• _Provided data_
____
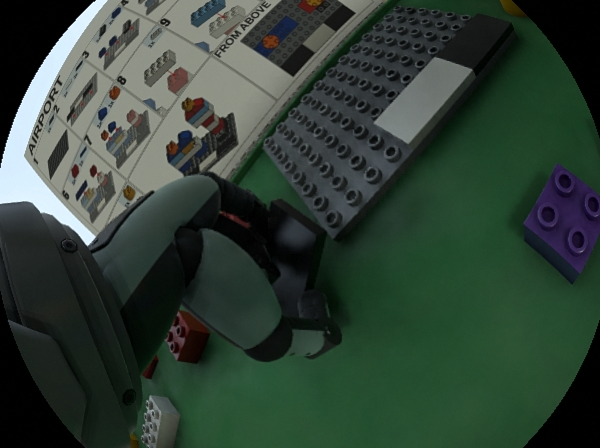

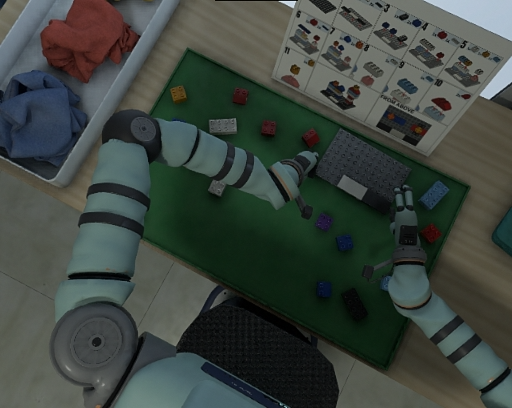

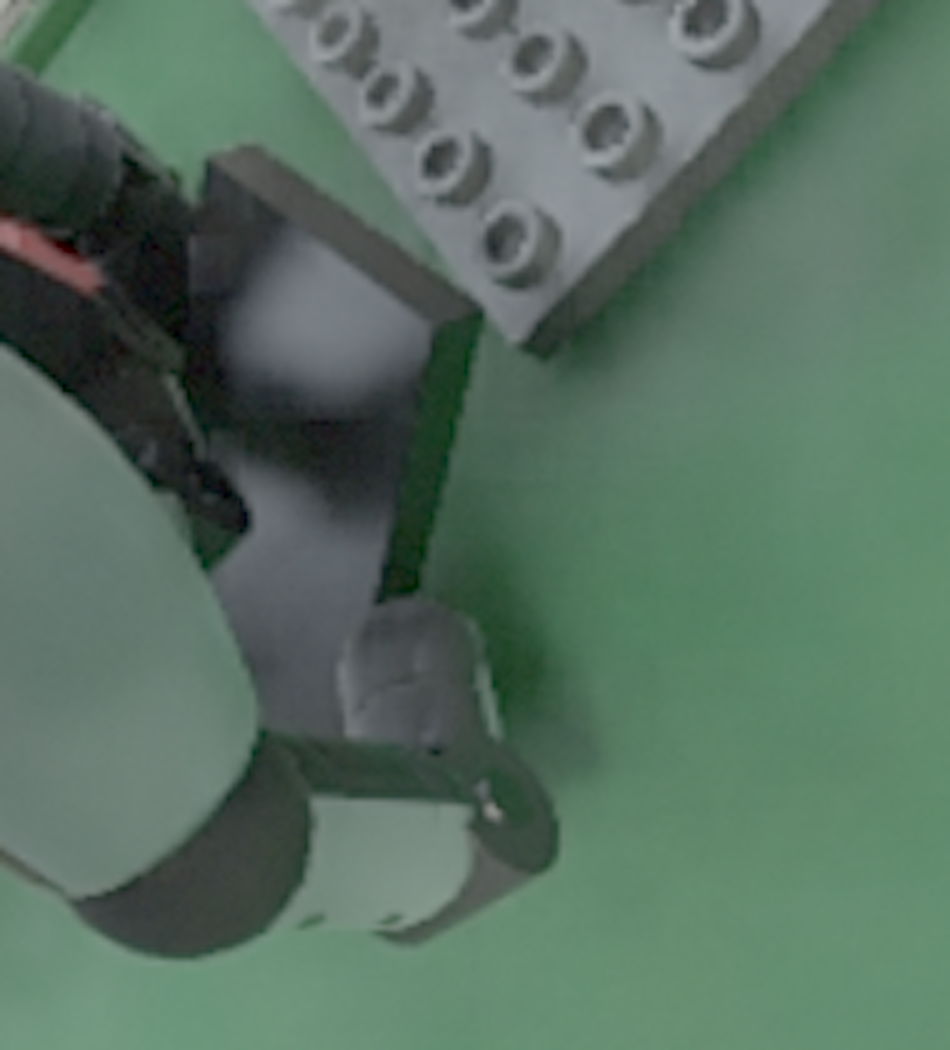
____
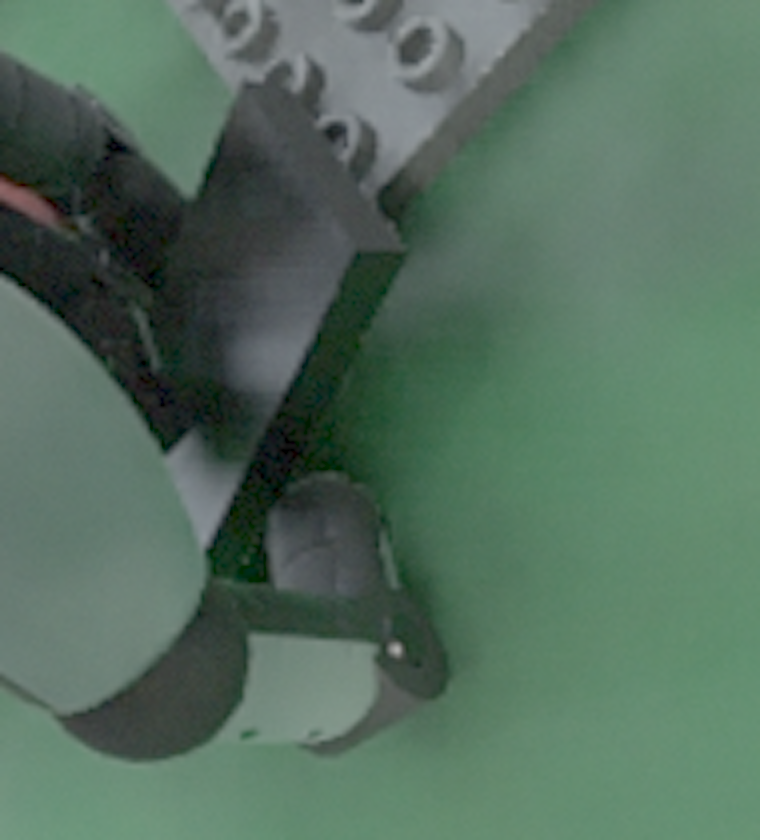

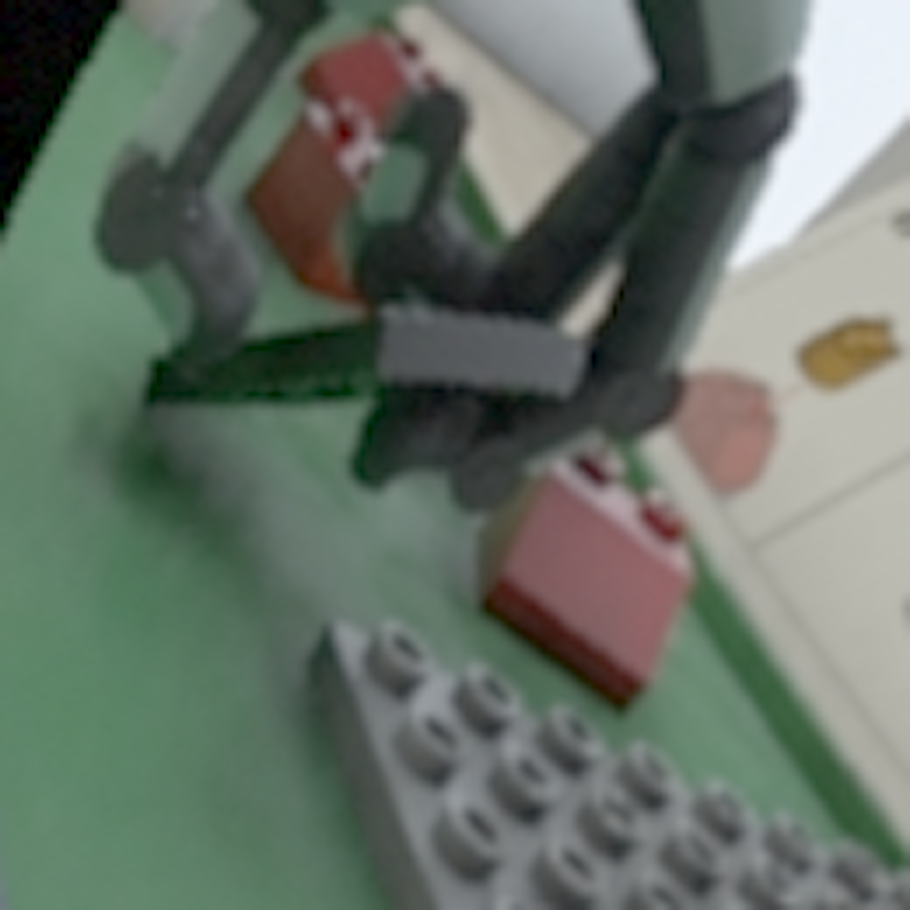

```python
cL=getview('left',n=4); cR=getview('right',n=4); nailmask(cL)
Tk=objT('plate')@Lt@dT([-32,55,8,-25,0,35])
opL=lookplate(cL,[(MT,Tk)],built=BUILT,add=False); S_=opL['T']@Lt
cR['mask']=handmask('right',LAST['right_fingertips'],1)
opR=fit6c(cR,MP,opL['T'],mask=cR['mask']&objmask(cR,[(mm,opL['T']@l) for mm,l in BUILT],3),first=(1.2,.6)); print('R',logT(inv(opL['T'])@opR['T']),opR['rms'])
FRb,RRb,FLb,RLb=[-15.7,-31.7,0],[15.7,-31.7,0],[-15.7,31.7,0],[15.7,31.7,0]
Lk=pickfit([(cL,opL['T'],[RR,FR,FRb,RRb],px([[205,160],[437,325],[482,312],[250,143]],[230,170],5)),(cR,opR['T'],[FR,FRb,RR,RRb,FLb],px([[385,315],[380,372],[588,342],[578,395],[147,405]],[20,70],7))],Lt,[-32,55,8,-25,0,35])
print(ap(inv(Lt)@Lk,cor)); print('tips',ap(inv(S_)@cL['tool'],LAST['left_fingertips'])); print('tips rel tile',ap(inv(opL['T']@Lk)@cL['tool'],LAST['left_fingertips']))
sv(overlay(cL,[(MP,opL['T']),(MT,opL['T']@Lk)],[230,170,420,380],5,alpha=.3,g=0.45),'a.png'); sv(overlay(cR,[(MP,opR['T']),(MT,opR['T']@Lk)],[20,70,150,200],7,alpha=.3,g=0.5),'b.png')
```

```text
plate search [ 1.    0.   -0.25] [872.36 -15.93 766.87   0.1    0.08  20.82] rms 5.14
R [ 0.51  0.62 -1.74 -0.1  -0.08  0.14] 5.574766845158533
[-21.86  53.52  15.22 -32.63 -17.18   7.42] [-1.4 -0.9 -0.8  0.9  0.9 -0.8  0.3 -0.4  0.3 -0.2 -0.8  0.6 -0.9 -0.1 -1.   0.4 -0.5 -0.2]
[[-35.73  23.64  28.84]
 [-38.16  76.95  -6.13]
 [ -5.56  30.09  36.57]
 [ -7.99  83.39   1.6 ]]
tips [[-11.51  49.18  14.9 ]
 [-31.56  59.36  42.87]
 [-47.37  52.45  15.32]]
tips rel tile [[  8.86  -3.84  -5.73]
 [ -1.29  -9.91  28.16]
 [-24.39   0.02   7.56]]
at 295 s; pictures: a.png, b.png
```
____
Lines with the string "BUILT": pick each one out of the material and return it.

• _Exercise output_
opL=lookplate(cL,[(MT,Tk)],built=BUILT,add=False); S_=opL['T']@Lt
opR=fit6c(cR,MP,opL['T'],mask=cR['mask']&objmask(cR,[(mm,opL['T']@l) for mm,l in BUILT],3),first=(1.2,.6)); print('R',logT(inv(opL['T'])@opR['T']),opR['rms'])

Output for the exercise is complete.